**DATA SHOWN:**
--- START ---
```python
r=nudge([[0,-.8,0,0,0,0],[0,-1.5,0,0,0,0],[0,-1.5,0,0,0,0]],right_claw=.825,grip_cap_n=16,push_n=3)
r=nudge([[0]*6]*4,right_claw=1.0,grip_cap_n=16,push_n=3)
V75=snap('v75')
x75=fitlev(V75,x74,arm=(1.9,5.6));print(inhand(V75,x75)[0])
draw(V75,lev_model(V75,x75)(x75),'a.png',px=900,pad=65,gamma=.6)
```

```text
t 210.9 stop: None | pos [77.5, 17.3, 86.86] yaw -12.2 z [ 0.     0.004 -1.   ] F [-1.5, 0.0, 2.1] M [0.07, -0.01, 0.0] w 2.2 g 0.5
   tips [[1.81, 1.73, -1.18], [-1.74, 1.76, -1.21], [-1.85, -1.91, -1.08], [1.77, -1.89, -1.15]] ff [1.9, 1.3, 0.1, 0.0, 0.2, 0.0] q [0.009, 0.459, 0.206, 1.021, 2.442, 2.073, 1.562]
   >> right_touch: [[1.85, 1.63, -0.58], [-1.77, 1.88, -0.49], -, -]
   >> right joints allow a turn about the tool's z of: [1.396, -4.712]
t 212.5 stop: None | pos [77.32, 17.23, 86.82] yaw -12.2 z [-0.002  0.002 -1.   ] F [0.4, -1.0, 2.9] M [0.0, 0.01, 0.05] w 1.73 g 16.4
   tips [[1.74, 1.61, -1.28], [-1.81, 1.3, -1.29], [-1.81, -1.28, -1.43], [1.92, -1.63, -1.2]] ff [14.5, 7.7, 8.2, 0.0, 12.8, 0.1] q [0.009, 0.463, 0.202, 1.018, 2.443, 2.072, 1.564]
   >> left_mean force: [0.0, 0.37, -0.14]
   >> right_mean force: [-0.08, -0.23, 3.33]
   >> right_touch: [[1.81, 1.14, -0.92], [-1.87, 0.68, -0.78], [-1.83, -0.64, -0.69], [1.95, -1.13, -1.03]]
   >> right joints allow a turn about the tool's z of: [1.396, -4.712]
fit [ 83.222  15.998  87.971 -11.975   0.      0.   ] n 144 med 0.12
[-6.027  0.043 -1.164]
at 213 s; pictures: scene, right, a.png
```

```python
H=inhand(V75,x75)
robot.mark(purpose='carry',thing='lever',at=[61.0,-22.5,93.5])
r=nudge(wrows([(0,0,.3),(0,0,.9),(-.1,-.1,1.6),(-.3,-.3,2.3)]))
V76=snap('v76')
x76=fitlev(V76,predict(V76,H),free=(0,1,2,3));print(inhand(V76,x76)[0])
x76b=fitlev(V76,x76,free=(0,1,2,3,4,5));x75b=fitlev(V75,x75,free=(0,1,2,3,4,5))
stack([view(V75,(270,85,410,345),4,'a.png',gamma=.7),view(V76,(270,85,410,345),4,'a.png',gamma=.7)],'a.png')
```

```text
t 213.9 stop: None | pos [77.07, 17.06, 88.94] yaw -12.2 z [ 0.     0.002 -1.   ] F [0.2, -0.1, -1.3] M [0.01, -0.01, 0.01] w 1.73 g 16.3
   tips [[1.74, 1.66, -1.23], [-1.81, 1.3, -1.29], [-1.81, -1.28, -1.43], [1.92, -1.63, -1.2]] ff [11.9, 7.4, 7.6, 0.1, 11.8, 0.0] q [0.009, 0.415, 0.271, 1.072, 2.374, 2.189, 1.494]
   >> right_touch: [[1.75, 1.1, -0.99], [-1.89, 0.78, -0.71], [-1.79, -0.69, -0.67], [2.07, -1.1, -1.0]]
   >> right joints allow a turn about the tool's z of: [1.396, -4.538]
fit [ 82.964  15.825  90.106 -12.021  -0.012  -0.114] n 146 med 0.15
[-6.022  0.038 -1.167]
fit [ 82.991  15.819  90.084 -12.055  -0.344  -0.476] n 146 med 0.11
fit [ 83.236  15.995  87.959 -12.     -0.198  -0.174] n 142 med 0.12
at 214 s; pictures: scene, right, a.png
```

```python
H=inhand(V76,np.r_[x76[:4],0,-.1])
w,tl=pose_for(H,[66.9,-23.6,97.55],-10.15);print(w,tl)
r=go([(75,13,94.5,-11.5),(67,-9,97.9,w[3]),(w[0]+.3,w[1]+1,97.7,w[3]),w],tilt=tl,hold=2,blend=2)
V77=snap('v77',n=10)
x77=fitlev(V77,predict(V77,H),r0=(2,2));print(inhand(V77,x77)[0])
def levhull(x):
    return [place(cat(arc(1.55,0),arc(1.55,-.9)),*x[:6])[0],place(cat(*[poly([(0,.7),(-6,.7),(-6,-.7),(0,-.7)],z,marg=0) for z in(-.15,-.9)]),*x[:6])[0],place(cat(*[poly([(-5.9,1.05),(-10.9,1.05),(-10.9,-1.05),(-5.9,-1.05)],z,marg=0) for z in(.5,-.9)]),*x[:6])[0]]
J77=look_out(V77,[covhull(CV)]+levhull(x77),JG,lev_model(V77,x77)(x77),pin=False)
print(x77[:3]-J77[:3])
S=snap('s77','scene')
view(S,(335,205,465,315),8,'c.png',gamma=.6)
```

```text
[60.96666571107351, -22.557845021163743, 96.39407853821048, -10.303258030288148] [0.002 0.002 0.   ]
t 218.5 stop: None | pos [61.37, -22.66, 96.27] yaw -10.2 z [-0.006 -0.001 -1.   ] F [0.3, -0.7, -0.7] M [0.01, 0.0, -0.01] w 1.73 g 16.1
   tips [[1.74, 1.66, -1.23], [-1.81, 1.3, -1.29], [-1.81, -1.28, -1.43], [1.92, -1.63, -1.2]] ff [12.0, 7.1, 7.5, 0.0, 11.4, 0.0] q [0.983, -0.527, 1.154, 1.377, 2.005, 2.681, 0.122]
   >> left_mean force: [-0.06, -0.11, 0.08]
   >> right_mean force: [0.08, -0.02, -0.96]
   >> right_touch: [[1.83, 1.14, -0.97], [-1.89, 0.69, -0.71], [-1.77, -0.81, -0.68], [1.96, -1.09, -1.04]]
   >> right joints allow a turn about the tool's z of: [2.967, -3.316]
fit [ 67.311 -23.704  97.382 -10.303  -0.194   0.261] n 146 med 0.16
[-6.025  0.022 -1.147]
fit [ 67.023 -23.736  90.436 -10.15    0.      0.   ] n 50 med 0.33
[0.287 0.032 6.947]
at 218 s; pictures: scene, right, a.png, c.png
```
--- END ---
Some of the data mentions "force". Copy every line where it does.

   >> left_mean force: [0.0, 0.37, -0.14]
   >> right_mean force: [-0.08, -0.23, 3.33]
   >> left_mean force: [-0.06, -0.11, 0.08]
   >> right_mean force: [0.08, -0.02, -0.96]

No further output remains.